Dictionary of National Biography, 1885-1900/Owen, Griffith

1430030Dictionary of National Biography, 1885-1900, Volume 42 — Owen, Griffith1895Charlotte Fell Smith ‎

OWEN, GRIFFITH (d. 1717), colonist and doctor, was son of Robert Owen (d. 1684) of Dolsereau, Dolgelly, by Jane, his wife, born in Merionethshire. Having been educated for the medical profession, he emigrated in 1684, with his parents, to Pennsylvania, where he was one of the first doctors in the new colony founded by William Penn [q. v.] He settled in Philadelphia, and became a member of the executive council, a justice of the peace, and a commissioner for the disposal of land. In the autumn of 1699, Philadelphia being visited by a malignant disease called by Isaac Norris ‘the Barbadoes distemper,’ which carried off 220 persons between August and 22 Oct., Owen and a son, who commenced practice at that time, distinguished themselves by their devotion and skill.

Owen undertook long journeys, both alone and with English ministers, to distant meetings of the quakers in America, and worked among the Indians. He was much esteemed in the colony, and Penn, when troubled about his son William, expressed his wish that the young man's confidence might be gained by ‘tender Griffith Owen, for he feels and sees’ (Private Life of W. Penn, Pennsylvania Hist. Soc. iii. 98). Owen died at Philadelphia in 1717. His son the physician died on 7 March 1731–2. Owen wrote, with some others, ‘Our Antient Testimony renewed,’ &c., against George Keith (1639?–1716) [q. v.], London: printed and sold by T. Sowle, 1695; reprinted in the appendix (pp. 31–40) to Gerard Croese's ‘History of Quakers,’ 1696.

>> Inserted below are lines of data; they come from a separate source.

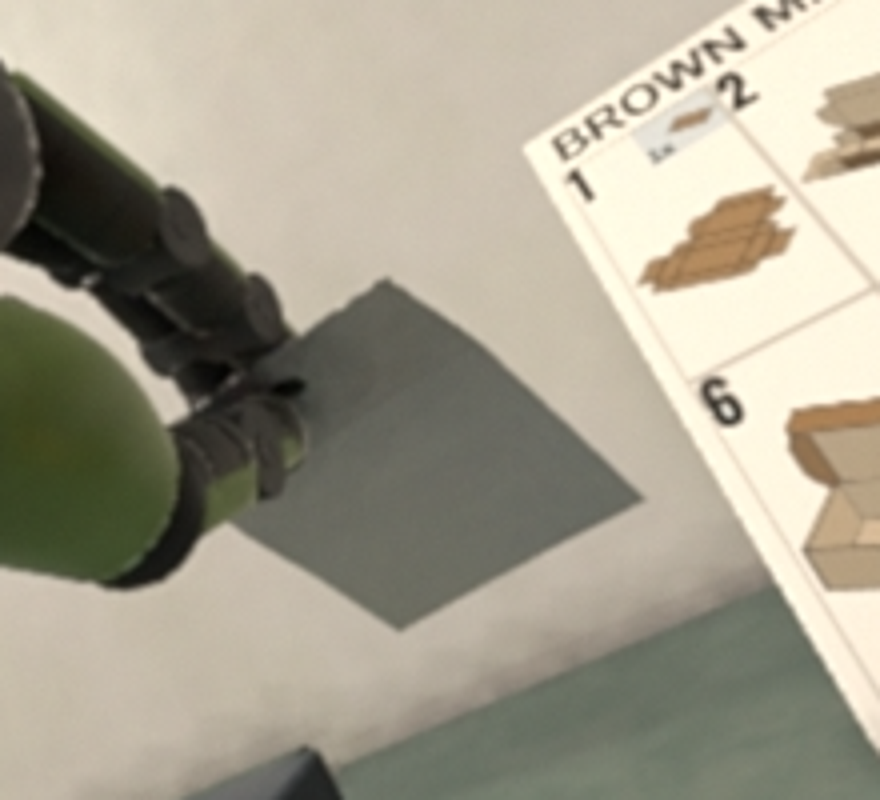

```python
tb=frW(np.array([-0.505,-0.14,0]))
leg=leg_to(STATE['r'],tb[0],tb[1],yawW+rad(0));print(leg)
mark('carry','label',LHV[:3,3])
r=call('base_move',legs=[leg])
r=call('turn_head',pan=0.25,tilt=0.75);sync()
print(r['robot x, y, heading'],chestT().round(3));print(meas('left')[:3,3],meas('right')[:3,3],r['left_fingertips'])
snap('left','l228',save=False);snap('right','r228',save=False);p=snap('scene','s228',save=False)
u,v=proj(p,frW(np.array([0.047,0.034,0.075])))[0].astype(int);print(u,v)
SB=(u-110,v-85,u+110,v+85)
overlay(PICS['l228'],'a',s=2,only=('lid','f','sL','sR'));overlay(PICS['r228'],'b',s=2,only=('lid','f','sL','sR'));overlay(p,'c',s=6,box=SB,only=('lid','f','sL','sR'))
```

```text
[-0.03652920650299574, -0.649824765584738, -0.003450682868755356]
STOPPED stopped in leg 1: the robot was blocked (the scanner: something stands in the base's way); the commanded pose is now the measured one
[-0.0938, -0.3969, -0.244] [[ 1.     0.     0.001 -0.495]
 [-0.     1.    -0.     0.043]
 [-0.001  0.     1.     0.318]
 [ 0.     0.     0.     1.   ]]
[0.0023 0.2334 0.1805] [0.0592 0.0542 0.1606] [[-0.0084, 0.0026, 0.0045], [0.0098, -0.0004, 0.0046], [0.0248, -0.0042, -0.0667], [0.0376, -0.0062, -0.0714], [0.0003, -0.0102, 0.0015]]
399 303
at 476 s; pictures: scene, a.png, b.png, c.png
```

[Morris's Contributions to Med. Hist. in Mem. of the Hist. Soc. of Pa. pp. 339–43; Journal of Thomas Story, pp. 173, 176–7, 227, 240, 241; Index to Obituary Notices in Pennsylvania Gazette; Pennsylvania Mag. x. 67, 237, 344, xiii. 169 n.; Penn and Logan Correspondence, Pennsylvania Hist. Soc. ix. 161, 162, 171, 177, 181, 201, 206, 214, 220, 250, 256, 268; Janney's Hist. of Friends, iii. 53, 187–8; Proud's Hist. of Pennsylvania, ii. 99, 100; Smith's Catalogue; Gordon's Hist. of Pennsylvania, p. 592.]

C. F. S.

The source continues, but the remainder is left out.